При этом, сквозь это праздничное погружение в совершенно особый, отдельно от всего стоящий мир, каким мне кажется факультет, все равно где-то на самом дальнем плане все равно торчит и жалит какая-то противная гадость, напоминая: вот скоро ты выйдешь отсюда и все равно все будет по-моему. Так оно и есть. Как только я возвращаюсь в свою комнату с видом на крышу, боль, бесчувственность, омерзение выныривают из глубины, разгоняют праздничную шелуху и, усевшись с хозяйским видом прямо в самой середине меня, вновь напоминают мне, кто я такой: прокаженный, наказанный, лишенный чего-то, что есть у всех людей, но взамен пораженный какой-то болезнью, о которой говорить стыдно – никто не поймет, покрутят пальцем и виска и пошлют подальше.
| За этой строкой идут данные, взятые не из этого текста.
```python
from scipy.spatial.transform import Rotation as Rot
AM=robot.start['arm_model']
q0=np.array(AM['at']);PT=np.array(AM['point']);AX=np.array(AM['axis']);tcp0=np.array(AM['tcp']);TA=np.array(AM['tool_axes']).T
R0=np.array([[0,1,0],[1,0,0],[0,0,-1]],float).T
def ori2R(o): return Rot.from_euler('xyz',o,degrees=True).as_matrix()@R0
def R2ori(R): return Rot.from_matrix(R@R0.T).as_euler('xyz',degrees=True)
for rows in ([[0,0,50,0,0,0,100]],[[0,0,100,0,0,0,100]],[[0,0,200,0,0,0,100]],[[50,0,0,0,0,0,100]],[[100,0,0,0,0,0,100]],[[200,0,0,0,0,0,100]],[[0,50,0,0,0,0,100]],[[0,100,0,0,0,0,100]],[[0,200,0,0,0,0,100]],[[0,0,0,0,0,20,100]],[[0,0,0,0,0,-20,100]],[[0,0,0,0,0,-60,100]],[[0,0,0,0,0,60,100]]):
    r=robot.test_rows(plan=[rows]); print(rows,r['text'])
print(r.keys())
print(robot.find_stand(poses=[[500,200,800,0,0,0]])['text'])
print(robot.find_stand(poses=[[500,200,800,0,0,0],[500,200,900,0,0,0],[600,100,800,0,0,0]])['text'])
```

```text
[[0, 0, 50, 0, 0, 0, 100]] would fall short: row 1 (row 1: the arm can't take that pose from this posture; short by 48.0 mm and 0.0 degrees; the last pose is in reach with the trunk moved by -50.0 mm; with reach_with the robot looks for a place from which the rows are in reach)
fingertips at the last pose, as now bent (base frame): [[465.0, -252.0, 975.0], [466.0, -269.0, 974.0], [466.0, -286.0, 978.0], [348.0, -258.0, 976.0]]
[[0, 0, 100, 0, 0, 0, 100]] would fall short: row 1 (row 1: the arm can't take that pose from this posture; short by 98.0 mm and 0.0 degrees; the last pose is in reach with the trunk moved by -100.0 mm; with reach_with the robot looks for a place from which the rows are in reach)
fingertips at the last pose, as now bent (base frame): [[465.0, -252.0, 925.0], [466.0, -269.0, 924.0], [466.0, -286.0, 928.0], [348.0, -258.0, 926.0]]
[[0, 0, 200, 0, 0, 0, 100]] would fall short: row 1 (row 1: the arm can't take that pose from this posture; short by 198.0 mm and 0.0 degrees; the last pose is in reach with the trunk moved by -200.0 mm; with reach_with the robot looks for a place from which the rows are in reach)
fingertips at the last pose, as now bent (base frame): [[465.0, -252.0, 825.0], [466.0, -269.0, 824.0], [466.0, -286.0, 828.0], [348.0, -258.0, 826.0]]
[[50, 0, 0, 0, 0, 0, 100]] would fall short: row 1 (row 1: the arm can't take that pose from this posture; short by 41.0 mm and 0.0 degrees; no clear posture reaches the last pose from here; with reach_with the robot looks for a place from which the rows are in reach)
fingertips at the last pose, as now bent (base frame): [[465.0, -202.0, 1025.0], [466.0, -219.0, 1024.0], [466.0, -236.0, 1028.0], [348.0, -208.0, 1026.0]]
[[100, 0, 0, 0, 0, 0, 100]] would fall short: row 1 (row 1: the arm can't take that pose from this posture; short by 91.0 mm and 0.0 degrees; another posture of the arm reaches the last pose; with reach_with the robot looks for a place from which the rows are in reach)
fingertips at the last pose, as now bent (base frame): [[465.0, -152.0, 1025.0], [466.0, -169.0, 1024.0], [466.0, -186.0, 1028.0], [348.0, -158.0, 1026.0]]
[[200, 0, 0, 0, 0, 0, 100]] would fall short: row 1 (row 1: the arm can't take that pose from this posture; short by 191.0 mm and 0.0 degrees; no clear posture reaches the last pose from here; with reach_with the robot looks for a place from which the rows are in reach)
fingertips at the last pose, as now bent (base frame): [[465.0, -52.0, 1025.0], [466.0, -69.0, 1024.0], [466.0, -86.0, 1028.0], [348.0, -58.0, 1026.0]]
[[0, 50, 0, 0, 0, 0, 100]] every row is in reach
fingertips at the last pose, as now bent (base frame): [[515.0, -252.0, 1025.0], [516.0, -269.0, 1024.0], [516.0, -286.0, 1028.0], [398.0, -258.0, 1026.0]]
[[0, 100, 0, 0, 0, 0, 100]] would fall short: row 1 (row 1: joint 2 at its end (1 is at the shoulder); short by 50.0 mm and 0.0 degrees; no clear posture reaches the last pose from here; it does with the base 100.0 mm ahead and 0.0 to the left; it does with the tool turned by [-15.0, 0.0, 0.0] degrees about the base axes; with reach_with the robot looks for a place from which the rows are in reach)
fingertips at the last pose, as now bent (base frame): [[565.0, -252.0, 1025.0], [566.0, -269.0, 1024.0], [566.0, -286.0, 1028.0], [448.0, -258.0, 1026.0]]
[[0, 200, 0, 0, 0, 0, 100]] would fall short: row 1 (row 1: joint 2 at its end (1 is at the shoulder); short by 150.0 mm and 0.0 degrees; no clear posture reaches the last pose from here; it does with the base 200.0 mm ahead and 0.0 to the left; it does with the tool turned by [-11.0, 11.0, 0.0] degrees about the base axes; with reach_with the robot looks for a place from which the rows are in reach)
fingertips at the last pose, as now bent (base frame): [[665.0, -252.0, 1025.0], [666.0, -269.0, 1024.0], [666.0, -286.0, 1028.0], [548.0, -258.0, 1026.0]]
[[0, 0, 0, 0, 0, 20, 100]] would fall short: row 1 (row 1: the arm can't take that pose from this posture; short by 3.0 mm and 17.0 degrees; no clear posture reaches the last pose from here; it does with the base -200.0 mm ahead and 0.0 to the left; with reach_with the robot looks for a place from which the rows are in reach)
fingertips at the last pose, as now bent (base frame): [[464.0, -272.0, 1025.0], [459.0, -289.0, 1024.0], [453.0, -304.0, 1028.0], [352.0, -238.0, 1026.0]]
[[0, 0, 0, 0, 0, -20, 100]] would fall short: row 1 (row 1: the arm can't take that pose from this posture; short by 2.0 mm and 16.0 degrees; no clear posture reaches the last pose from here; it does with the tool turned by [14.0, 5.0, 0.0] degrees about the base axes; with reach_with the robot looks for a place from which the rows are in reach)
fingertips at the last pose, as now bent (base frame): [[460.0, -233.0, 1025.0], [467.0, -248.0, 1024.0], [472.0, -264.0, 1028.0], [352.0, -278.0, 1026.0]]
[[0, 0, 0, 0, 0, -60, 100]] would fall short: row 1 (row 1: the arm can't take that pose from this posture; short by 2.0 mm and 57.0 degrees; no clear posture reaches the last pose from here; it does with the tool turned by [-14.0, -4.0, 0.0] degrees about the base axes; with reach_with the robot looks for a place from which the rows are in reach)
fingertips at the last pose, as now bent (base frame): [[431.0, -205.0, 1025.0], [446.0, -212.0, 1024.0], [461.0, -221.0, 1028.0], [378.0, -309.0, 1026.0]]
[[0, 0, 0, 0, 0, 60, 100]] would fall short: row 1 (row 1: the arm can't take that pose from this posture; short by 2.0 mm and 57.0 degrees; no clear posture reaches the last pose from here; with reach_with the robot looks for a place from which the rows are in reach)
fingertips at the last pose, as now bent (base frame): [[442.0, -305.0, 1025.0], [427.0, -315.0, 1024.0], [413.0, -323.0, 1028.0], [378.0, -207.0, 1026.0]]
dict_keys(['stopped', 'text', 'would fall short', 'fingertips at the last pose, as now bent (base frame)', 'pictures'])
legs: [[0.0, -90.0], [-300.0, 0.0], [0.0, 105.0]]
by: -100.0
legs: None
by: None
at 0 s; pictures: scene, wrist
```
Почему-то именно постыдность этого состояния переживалось мной с особенной силой, я чувствовал себя бродягой, от которого воняет, и которого все сторонятся. Даже собаки лают мне вслед потому, что чувствуют, что я изгой и на меня можно и даже приветствуется скалить зубы, даже дети, отрываясь от игры, громко смеются только надо мной. Любопытно, что в то же самое время я был уверен, что эта бесчувственность и этот гвоздь под сердцем есть у всех, и, да, все тяжело больны, но притворяются, и вынуждены держать фасон, чтобы не опозориться – так заведено.